'You see he is tired,' said Vernon, 'poor fellow, and for the first time in his life in need of a pretty phrase.'

'Not at all,' said Desvœux, with imperturbable good-nature; 'I am constantly at a loss, like the rest of the world, for words to tell Mrs. Vernon how much we all admire her. It is only fair that the person who inspires the sentiment should assist us to express it.'

'But,' cried Maud, 'you are forgetting poor me. Who is to take care of me, if you please, in the balls of the future?'

'Yes, Felicia,' said Vernon, 'you cannot abdicate just yet, I fear. As for me, I feel already far too old.'

'Then,' cried Desvœux, 'you must look at General Beau and learn that youth is eternal. How nice it is to see him adoring Mrs. Vereker, and to remember that we, too, may be adored some thirty years to come!'

'Beau's manner is very compromising,' said Vernon; 'it is a curious trick. His first object, when he likes a lady, is to endanger her reputation.'

'Yes,' answered Desvœux, 'he leads her with a serious air to a sofa or hides himself with her in a balcony; looks gravely into her eyes and says, "How hot it has been this afternoon!" or something equally interesting; and all the world thinks that he is asking her to elope at least.'

'His manners appear to me to be insufferable,' Felicia said, in her loftiest style; 'just the sort of familiarity that breeds contempt.'

'Poor fellow!' said Desvœux, who knew perfectly that Felicia's observations were half-intended for himself, 'it is all his enthusiasm. He is as proud of every fresh flirtation as if it were a new experience—like a young hen that has just laid its first egg.
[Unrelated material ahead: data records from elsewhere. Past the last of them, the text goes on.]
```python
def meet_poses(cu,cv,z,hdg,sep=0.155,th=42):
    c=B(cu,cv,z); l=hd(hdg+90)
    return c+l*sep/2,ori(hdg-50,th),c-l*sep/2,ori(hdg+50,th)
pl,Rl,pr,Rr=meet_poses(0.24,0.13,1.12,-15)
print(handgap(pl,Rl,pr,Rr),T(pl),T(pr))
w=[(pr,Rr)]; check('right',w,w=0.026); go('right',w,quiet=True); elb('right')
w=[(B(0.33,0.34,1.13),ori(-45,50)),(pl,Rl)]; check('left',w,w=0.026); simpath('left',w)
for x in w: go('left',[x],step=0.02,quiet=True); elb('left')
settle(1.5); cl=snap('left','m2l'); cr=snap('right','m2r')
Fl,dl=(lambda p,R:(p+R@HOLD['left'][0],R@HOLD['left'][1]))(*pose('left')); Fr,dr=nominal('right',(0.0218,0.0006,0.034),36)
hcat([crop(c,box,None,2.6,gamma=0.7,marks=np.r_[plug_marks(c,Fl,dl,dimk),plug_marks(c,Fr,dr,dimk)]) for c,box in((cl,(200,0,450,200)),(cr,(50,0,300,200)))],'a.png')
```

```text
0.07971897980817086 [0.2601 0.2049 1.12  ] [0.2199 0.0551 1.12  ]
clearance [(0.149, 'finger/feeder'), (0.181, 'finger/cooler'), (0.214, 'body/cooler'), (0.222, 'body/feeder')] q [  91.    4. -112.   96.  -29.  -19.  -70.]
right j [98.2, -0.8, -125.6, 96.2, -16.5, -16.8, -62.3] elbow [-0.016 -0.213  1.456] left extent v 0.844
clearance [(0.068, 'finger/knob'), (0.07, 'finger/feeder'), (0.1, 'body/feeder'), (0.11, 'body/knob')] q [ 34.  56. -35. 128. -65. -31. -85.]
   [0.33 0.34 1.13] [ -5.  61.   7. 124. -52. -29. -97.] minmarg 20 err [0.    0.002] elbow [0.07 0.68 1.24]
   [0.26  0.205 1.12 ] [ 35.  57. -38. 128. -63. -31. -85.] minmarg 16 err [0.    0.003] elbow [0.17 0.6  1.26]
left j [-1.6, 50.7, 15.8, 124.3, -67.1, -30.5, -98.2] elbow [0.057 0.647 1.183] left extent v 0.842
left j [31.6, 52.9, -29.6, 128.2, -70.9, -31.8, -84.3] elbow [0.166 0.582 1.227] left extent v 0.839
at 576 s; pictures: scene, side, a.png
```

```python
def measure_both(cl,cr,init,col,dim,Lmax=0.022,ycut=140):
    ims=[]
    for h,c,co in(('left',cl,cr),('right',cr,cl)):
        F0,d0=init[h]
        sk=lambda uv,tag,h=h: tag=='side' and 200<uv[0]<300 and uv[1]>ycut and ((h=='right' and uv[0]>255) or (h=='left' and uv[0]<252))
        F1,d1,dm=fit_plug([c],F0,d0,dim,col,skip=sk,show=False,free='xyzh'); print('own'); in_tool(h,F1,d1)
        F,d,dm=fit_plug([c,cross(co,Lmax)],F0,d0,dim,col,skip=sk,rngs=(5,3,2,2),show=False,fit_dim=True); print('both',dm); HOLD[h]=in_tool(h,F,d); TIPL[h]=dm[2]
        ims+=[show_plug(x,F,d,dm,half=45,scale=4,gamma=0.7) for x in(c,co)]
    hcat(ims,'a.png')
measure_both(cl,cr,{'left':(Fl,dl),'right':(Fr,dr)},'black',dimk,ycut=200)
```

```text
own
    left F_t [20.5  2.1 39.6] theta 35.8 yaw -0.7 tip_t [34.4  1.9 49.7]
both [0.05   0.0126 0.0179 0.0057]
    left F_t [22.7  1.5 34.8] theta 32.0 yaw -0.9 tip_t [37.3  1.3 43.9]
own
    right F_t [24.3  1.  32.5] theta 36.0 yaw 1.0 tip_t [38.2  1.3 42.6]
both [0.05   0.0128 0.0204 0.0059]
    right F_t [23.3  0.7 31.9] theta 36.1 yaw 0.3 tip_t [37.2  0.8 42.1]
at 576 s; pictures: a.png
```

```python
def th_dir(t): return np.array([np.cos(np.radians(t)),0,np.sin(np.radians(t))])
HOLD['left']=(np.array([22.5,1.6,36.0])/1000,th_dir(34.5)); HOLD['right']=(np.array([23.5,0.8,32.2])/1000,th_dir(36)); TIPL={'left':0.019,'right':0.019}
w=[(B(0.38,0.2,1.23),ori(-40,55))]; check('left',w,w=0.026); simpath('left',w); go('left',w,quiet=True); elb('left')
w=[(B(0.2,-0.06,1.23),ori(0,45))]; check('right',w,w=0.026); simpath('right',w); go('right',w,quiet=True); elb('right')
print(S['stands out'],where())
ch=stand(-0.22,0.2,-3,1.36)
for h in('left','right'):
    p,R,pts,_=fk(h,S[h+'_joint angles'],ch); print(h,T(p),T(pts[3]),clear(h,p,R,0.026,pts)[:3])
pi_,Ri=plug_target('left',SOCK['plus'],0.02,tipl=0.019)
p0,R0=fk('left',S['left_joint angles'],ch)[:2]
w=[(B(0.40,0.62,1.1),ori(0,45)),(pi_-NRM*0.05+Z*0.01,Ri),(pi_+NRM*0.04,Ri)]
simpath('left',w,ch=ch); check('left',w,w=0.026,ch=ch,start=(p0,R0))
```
He always seems to me to be chuckling and crowing to the universe, "Behold! heaven and earth! I have hatched another scandal." Now,' he added, 'Miss Vernon, if ever you and I had a flirtation we should not wish all the world to "assist," as the French people say, should we? People might suspect our devotion, and guess and gossip; but there would not be this revolting matter-of-fact publicity; and we should be for ever putting people off the scent: I should still look into the Misses Blunt's eyes, still dance a state quadrille with their mamma, still talk to Mrs. Vereker about the stars, still feel the poetry of Miss Fotheringham's new Paris dresses: you would continue to fascinate mankind at large; only we two between ourselves should know how mutually broken-hearted we had become.'

'That is a contingency,' Felicia said, in a manner which Desvœux understood as a command to abandon the topic, which, happily, there is no need to discuss.' The conversation turned to something else; but Felicia made up her mind more than ever that their visitor was a very impertinent fellow, and more than ever resolved to guard Maud's heart from every form of attack which he could bring to bear against it. No protection could, she felt, be half so satisfactory as the counter-attraction of a lover who would be everything that Desvœux was not, and whom all the world acknowledged to be alike sans peur and sans reproche.